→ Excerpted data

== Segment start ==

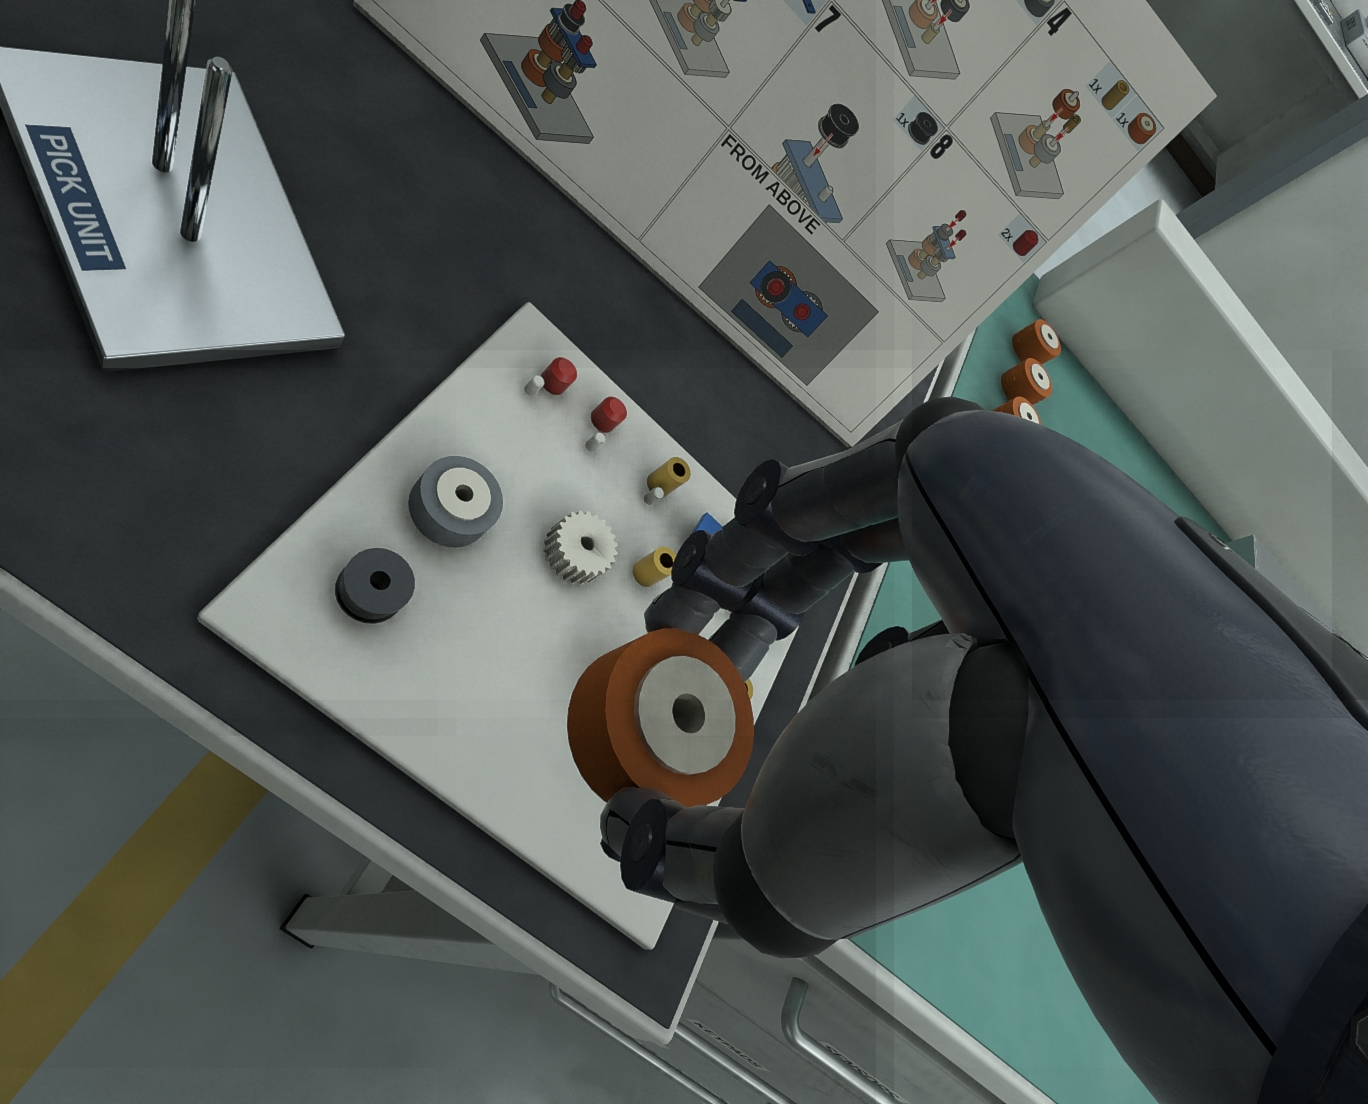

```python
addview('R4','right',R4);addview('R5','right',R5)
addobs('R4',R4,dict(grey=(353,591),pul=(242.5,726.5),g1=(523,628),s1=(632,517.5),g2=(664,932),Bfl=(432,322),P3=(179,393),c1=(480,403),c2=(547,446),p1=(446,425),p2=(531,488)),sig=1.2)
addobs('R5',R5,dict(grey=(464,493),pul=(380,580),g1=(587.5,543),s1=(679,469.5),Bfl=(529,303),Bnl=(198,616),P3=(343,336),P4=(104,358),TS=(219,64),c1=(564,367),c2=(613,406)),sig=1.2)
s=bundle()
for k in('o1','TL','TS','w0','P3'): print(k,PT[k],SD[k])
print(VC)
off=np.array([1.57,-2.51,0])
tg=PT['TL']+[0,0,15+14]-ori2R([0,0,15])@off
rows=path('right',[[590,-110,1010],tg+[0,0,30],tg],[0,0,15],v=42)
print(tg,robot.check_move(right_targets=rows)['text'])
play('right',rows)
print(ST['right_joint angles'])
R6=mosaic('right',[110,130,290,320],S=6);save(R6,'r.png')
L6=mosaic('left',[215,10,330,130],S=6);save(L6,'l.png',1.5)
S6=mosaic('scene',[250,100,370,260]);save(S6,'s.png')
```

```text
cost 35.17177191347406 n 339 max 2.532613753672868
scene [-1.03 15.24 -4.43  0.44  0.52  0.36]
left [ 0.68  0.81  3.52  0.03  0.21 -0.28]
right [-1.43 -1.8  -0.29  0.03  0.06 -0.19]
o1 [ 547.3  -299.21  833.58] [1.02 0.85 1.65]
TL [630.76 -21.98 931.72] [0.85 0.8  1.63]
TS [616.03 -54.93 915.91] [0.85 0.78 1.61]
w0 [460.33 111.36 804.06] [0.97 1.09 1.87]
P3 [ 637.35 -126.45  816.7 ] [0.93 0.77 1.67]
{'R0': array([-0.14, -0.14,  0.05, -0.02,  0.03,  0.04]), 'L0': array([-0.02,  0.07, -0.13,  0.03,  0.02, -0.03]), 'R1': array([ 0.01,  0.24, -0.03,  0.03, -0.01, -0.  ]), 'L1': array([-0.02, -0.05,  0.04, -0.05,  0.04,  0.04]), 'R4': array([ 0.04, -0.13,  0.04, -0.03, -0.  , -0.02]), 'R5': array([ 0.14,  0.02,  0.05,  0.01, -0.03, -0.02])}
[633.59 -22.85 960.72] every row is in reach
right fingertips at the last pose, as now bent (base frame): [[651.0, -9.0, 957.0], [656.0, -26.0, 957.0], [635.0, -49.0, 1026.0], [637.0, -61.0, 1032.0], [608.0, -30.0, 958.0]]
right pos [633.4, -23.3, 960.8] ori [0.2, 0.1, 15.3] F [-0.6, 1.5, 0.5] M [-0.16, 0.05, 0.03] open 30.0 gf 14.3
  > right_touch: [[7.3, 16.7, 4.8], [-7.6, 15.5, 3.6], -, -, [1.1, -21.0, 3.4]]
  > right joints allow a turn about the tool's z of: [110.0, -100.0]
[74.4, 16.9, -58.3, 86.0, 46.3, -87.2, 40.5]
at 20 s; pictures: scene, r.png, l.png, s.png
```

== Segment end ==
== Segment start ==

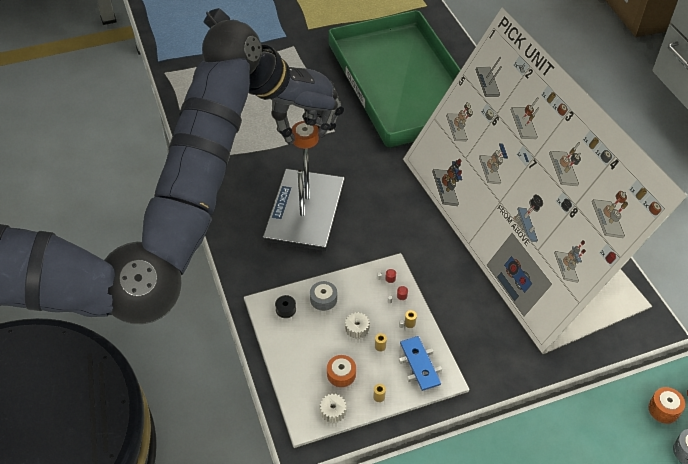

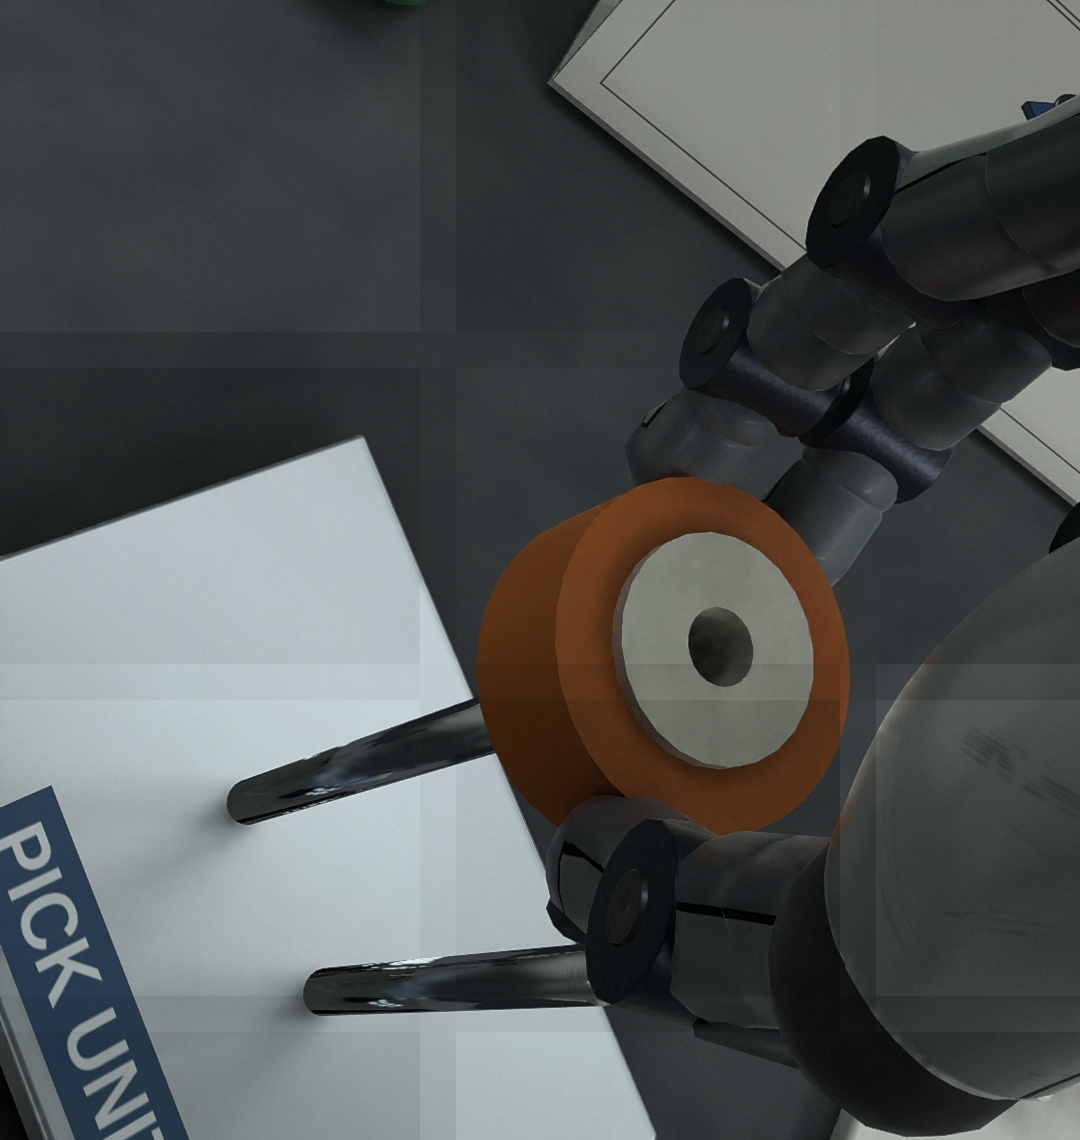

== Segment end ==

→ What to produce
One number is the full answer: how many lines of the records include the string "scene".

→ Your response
3